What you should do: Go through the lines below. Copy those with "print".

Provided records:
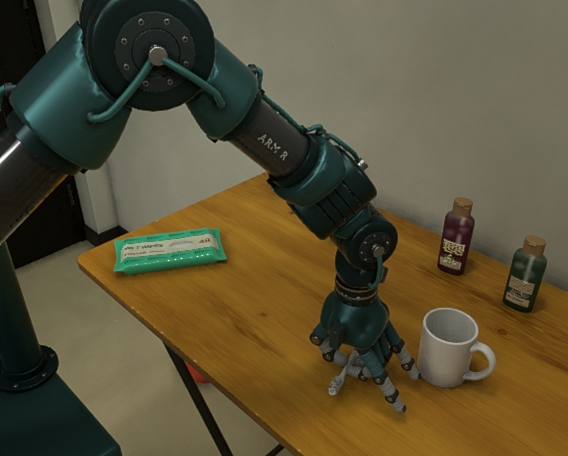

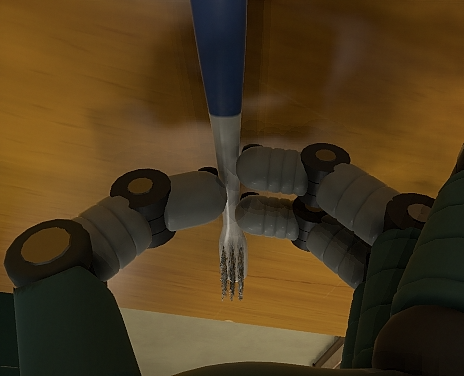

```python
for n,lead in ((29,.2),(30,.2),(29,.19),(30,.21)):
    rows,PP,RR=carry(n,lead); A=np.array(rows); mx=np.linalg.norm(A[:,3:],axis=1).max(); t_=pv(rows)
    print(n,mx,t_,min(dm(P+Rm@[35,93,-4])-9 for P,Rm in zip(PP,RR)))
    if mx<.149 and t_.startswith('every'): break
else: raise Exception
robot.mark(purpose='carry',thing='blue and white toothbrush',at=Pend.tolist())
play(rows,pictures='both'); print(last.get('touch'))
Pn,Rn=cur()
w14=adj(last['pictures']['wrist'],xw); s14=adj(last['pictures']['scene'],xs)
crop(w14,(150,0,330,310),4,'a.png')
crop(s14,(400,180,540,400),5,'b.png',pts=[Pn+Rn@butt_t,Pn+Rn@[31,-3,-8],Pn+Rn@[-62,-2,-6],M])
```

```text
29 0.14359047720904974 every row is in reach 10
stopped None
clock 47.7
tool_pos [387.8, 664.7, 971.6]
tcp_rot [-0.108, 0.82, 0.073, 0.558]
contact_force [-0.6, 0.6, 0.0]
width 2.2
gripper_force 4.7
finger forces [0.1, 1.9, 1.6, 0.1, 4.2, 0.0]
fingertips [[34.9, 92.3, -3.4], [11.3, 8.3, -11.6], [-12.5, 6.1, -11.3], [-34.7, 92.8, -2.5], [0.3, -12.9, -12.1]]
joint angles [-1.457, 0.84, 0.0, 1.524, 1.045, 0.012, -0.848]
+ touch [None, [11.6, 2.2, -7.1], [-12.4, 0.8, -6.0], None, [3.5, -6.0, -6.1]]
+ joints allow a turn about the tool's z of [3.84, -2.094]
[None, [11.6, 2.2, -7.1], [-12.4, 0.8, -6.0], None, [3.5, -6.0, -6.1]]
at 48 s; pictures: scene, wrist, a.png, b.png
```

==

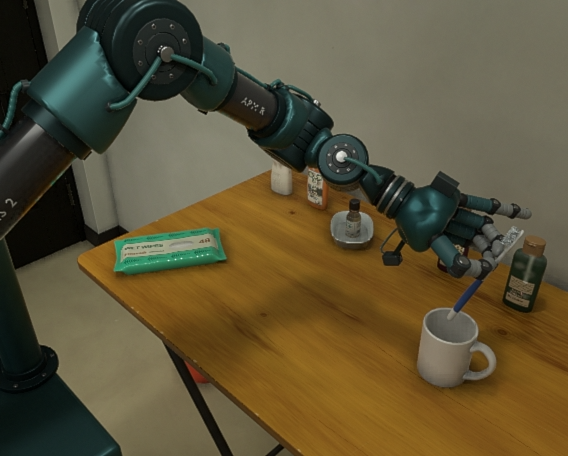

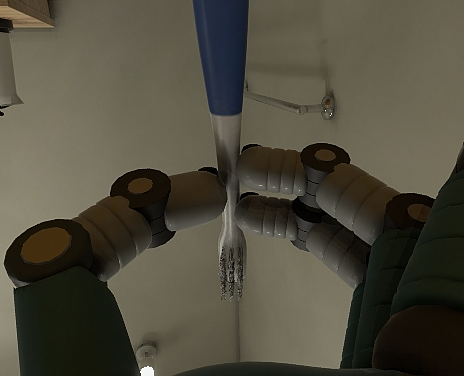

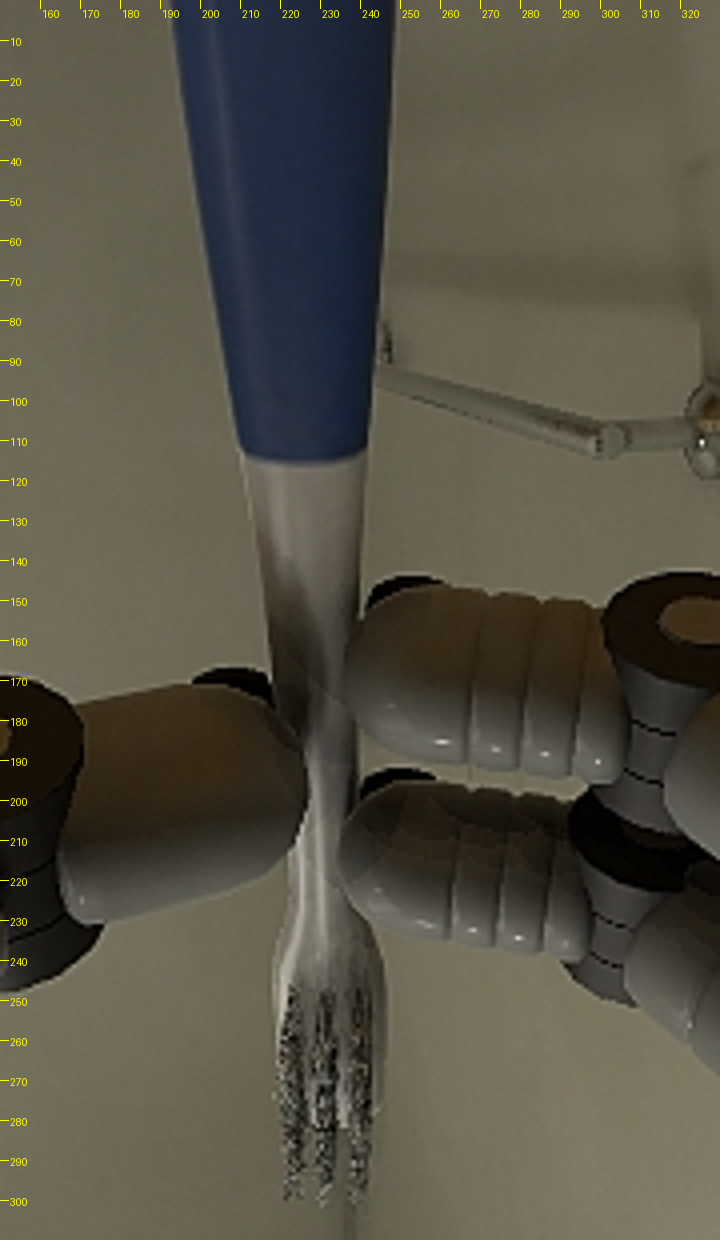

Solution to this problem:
    print(n,mx,t_,min(dm(P+Rm@[35,93,-4])-9 for P,Rm in zip(PP,RR)))
play(rows,pictures='both'); print(last.get('touch'))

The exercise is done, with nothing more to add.